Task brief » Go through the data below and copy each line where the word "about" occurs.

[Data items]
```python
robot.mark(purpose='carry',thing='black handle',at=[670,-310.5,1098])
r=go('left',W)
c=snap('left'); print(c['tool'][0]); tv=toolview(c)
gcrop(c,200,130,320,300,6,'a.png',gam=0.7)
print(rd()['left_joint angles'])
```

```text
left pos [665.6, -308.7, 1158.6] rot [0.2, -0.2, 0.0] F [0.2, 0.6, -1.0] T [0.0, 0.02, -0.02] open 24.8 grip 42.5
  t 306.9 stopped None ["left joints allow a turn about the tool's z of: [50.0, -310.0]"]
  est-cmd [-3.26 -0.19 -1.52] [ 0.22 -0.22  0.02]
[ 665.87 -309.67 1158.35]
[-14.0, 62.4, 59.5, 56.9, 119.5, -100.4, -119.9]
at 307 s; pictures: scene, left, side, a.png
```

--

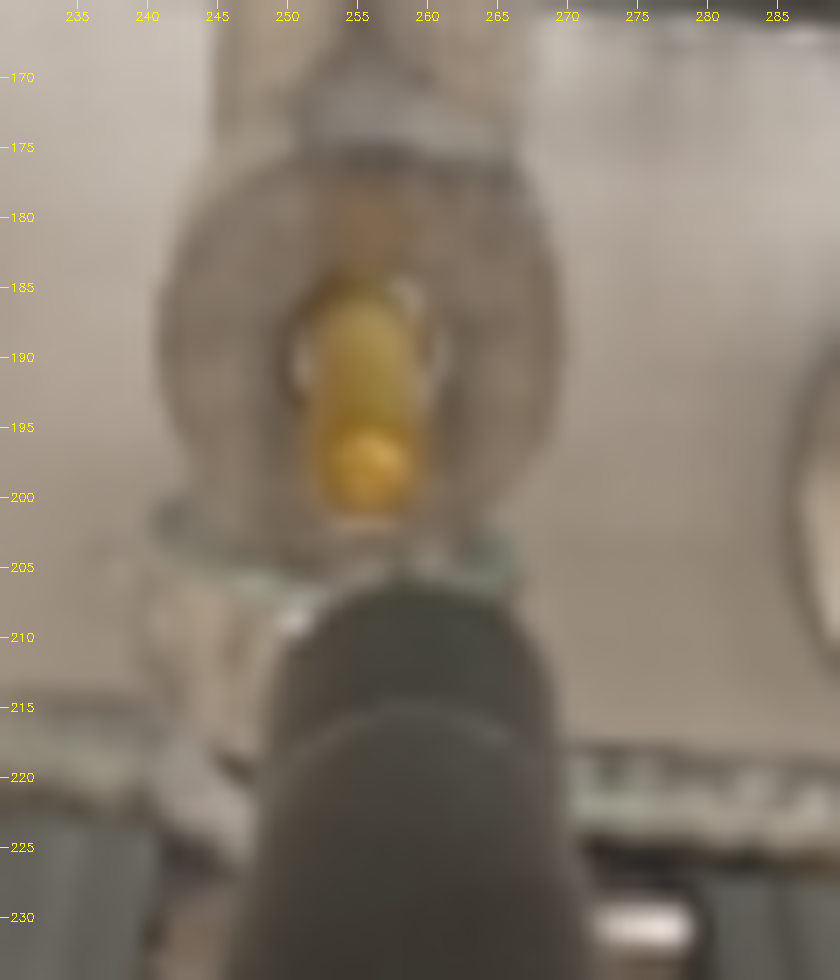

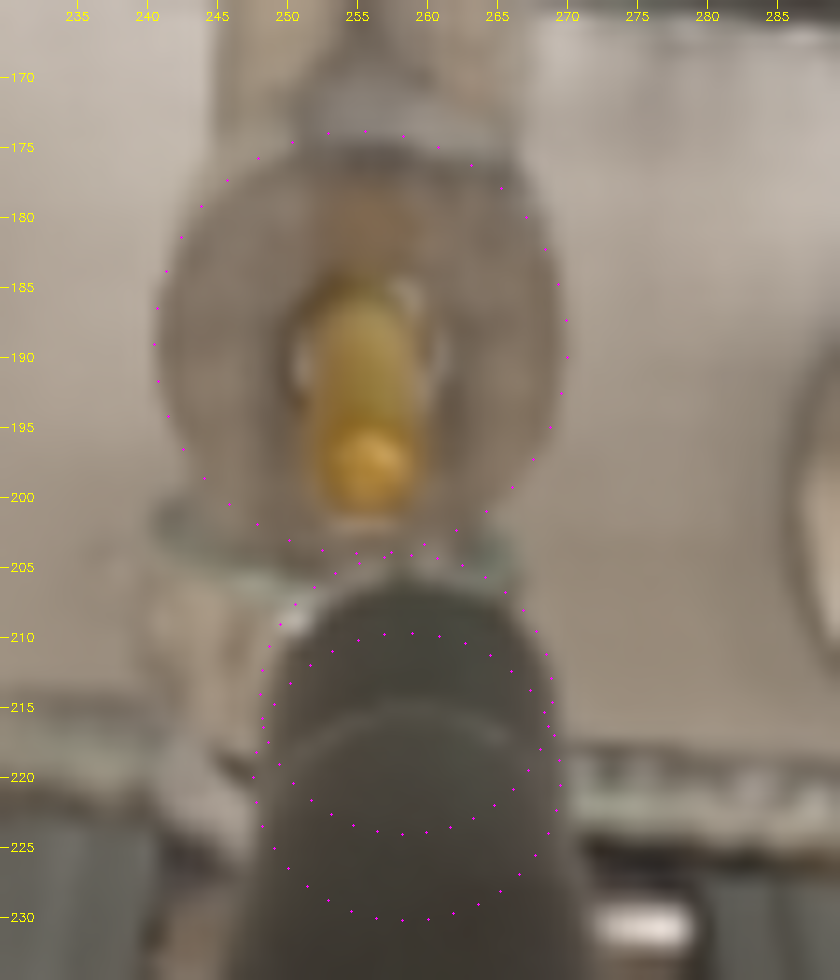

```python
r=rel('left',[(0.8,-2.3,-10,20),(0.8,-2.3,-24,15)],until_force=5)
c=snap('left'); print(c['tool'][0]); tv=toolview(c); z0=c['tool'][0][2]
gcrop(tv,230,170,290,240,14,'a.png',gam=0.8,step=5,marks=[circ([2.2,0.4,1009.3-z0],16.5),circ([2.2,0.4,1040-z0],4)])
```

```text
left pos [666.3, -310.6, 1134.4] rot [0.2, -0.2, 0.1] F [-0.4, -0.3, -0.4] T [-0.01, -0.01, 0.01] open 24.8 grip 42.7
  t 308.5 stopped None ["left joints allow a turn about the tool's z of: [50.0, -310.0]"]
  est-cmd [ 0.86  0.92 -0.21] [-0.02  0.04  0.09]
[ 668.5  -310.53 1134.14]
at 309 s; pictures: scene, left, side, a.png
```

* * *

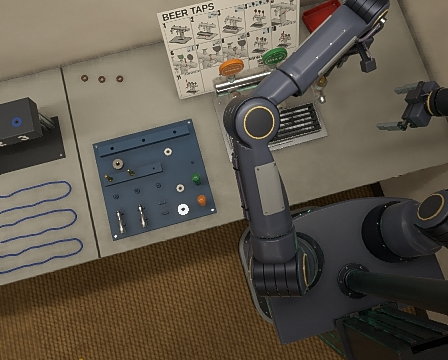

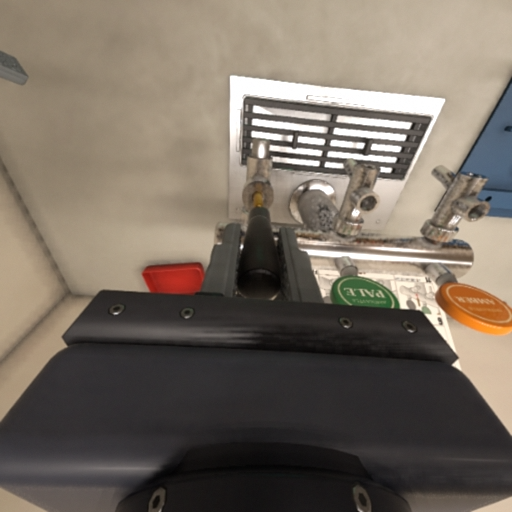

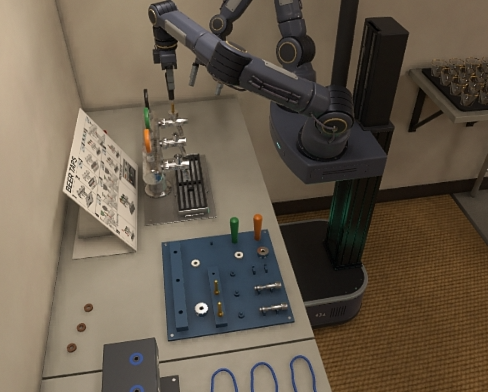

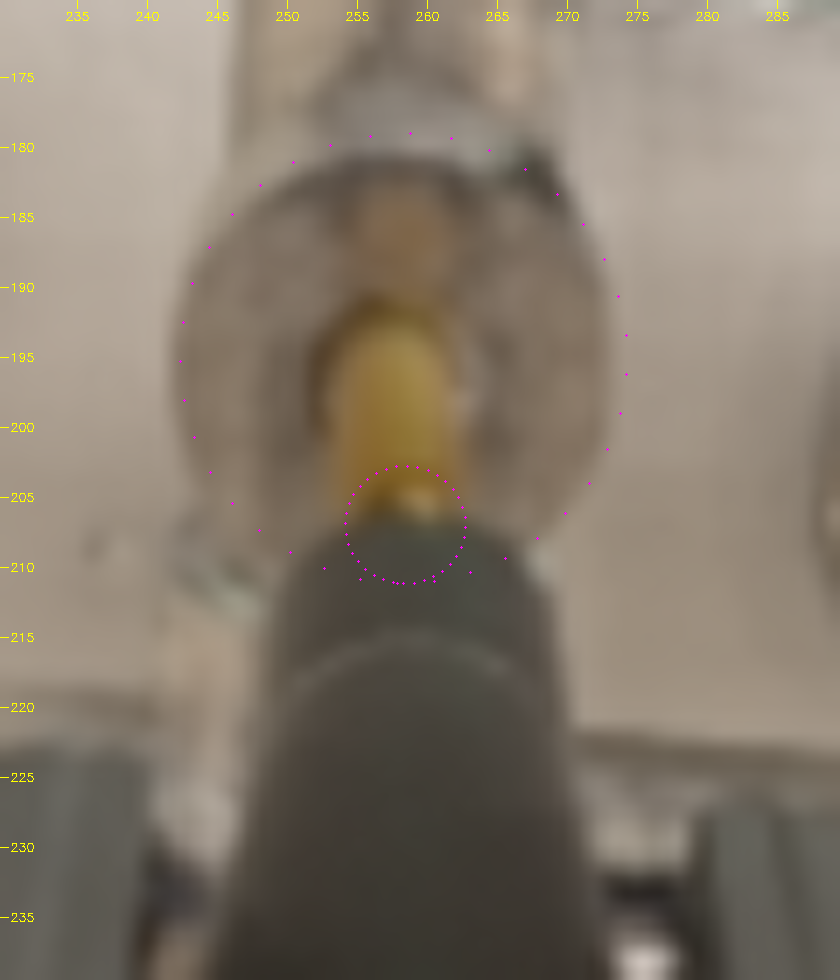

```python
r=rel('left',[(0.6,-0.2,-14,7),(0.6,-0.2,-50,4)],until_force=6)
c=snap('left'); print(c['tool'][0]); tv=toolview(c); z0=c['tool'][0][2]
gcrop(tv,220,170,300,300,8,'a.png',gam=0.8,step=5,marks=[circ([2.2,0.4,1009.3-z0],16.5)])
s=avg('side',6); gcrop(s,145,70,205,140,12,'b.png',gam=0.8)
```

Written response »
  t 306.9 stopped None ["left joints allow a turn about the tool's z of: [50.0, -310.0]"]
  t 308.5 stopped None ["left joints allow a turn about the tool's z of: [50.0, -310.0]"]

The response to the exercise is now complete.